The primary forces behind the Chicago and Tomah Railroad were William Larrabee and D. R. W. Williams, both from Clermont, Iowa. The company's line was to run from Tomah, Wisconsin, to Chicago, via Mineral Point, Wisconsin, and Freeport, Illinois. The company was incorporated in Wisconsin on October 21, 1872. The company completed a 31 mi narrow gauge line between Woodman, on the Wisconsin River, and Lancaster, in 1877. In 1879 the company built east from Fennimore through Montfort, toward the northern end of the narrow gauge Galena and Southern Wisconsin Railroad. The company also graded a line north from Wauzeka, but never laid rail nor bridged the Wisconsin River. This grade was later taken over by the Kickapoo Valley and Northern Railway.

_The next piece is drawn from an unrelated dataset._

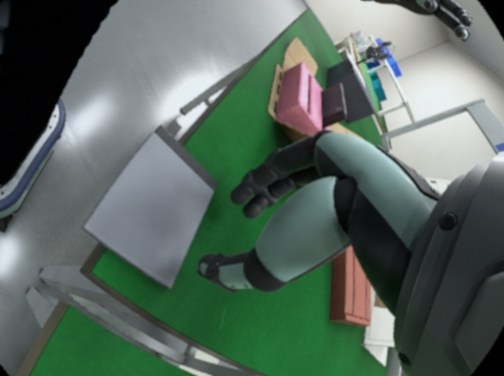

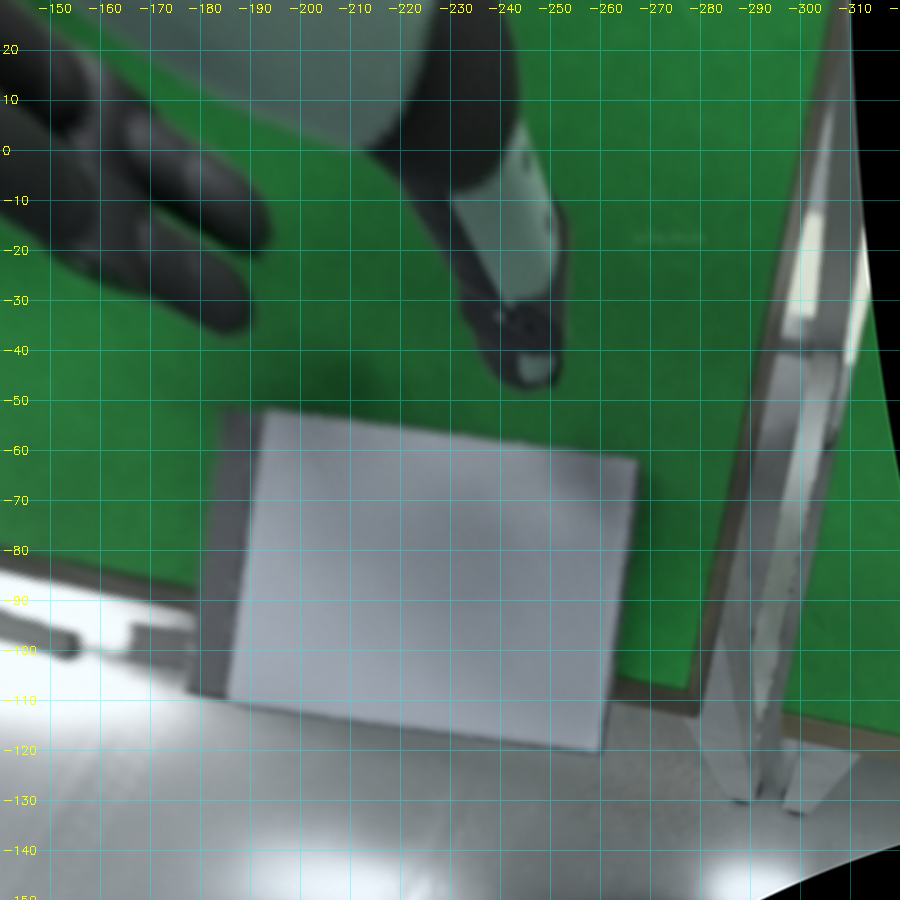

At this point the Chicago and North Western Railway took a financial interest in both narrow gauge companies. The Galena and Southern Wisconsin Railroad was reorganized as the Galena and Wisconsin Railroad and was consolidated with the Chicago and Tomah Railroad to create a new company of the same name, but incorporated in both Illinois and Wisconsin. This was effective on August 3, 1880. The new Chicago and Tomah constructed the 8 mi between Montfort Junction and Rewey to connect the two networks.

Meanwhile, the Chicago and Tomah was building a new 60 mi standard gauge line from Madison to Montfort, in order to connect the narrow gauge system with the rest of the North Western's network. This work was ongoing when the Chicago and Tomah was consolidated with the Milwaukee and Madison Railway on December 3, 1880, to form a new company of that name. That line was completed in 1881. Most of the narrow gauge network was converted to standard gauge in 1882. The exception was the Chicago and Tomah's line between Fennimore and Woodman, which remained a narrow gauge line until its abandonment in 1926.

==Lines==

The Chicago and Tomah's line between Fennimore and Woodman was never converted to standard gauge and was abandoned on January 30, 1926. The line from Lancaster to Montfort, together with the Milwaukee and Madison's from Monfort to Madison, was known as the Lancaster Subdivision. Most of that line, including all of the former Chicago and Tomah trackage, was abandoned in 1980.